Here are some highlights:
- The Department of Basic Education placed 596,109 young people as school assistants in over 22,000 schools (in 2 cohorts), reaching every corner of the country. Schools as a distributed system enabled scale - but no school was overwhelmed. Over 95% of the budget went to wages. Participants assisted teachers, did admin and IT, maintained facilities and ran after-school sports, arts and other activities. For 73% it was their first job. Over 94% of teachers and principals surveyed said it strengthened the learning environment in schools and want it to continue. Partnerships enabled the rollout of multiple forms of relevant, data-free digital training at significant scale.
- The Social Employment Fund has been set up to support 'social employment' as part of the social economy, supported by the Department of Trade, Industry and Competition. The Social Employment Fund supports organisations active at community-level to employ people to undertake 'work that serves the common good'. Over 45,000 people currently work 16 hours a week, on food security, Early Childhood Development, combating gender-based violence, place-making, catchment management, community arts and more. A further 45,000 are part of Youth Service, on a similar model. Part-time work provides support 'scaffolding' while enabling complementary livelihood activities.
- This model crowds in significant capacity from non-state actors, enhancing the scale of public employment while building local organisation and agency to solve local challenges - an instrument to (re)build the commons. This fund was significantly oversubscribed, illustrating its potential for scale and systemic impact.
- It is SA's biggest-ever stimulus to the creative sector provided work for over 32,000 people. They were invited to create work for themselves - by producing new creative work. Movies, screen-plays, theatre, jazz, books in indigenous languages, animations, drone-photography and more. Rather than a traditional public works model, this entrusted 'creatives' with creating employment for themselves (and others) on terms that also created social value. It recognised that in this badly-hit sector, work is not typically in traditional employment relationships - so support to work can't be either.
- Similar adaptations to traditional public employment models were applied to subsistence farmers - over 100,000 received production input vouchers to help them back to work after lockdown disruptions. The USSD platform they used create a geo-spatial map of such farmers for the first time.
- So much more... there are over 20 programmes!
What made this possible?
- The Presidency provided strategic input, oversight and an 'authorising environment' for innovation undertaken by departments, who owned and implemented the programmes.

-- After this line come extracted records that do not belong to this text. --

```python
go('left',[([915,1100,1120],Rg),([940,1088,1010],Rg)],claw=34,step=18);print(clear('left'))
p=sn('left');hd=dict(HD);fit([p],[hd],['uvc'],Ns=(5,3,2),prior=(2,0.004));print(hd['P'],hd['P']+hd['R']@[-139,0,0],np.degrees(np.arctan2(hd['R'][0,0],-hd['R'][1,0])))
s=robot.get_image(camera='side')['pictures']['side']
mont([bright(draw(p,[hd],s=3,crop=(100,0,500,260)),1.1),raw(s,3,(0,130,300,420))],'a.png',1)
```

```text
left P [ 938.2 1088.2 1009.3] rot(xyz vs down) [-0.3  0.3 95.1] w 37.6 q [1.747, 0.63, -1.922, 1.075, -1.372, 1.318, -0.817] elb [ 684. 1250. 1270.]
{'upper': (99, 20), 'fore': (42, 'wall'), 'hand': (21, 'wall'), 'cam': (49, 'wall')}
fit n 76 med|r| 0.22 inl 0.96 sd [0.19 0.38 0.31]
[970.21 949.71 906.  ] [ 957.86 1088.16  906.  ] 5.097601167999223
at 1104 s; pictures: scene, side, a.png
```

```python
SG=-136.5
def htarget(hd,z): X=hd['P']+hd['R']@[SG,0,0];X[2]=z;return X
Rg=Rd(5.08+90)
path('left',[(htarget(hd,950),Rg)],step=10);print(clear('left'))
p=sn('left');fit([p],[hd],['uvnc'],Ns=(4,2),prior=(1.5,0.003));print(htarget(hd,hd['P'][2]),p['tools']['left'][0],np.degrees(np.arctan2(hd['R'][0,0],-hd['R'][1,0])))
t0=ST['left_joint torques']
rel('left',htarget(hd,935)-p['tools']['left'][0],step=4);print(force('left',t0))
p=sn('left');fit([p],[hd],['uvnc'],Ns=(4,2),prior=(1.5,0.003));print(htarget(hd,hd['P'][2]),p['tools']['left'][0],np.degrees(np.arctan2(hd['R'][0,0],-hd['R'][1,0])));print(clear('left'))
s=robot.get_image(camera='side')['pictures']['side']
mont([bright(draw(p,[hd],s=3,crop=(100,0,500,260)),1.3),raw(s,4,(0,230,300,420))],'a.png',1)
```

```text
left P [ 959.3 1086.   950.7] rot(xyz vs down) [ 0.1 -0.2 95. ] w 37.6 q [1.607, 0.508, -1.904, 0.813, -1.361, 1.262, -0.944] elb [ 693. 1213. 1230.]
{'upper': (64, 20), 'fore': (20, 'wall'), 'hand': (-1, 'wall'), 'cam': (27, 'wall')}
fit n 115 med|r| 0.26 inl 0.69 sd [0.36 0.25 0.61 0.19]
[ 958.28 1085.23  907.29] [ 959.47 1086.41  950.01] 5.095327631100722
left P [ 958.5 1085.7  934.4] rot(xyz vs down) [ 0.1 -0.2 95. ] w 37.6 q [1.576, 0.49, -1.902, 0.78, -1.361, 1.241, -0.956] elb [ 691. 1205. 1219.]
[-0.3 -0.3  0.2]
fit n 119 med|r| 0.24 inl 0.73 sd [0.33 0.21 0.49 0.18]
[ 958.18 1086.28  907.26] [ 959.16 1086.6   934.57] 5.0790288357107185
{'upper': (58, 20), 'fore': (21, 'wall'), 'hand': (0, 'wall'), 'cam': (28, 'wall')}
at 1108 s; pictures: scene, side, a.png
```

- A new envelope of funds approved programmes against criteria: scale, additionality, partnerships, quality of social outcomes, efficiency. The bar was set high.
- Participating in the PES meant a lot more work for participating departments. Hence it became a 'coalition of the willing' ready to go the extra mile to make a difference.
Who benefited?
- Participants: 83% youth, 62 % women, including in deeply marginalised areas
- Their households - in all the ways increased income security can do.
- Communities: from the social value created and from increased support to locally-generated solutions for local problems.
- Local economies: wages earned in Umgungundlovu are mainly spent there.
- The national economy: work experience builds productivity and skills - for self-employment too. We need systemic shifts at this level.
- Society: the PES created a pipeline of hope and opportunity in a time of need. The jazz and the mural art helped too, of course.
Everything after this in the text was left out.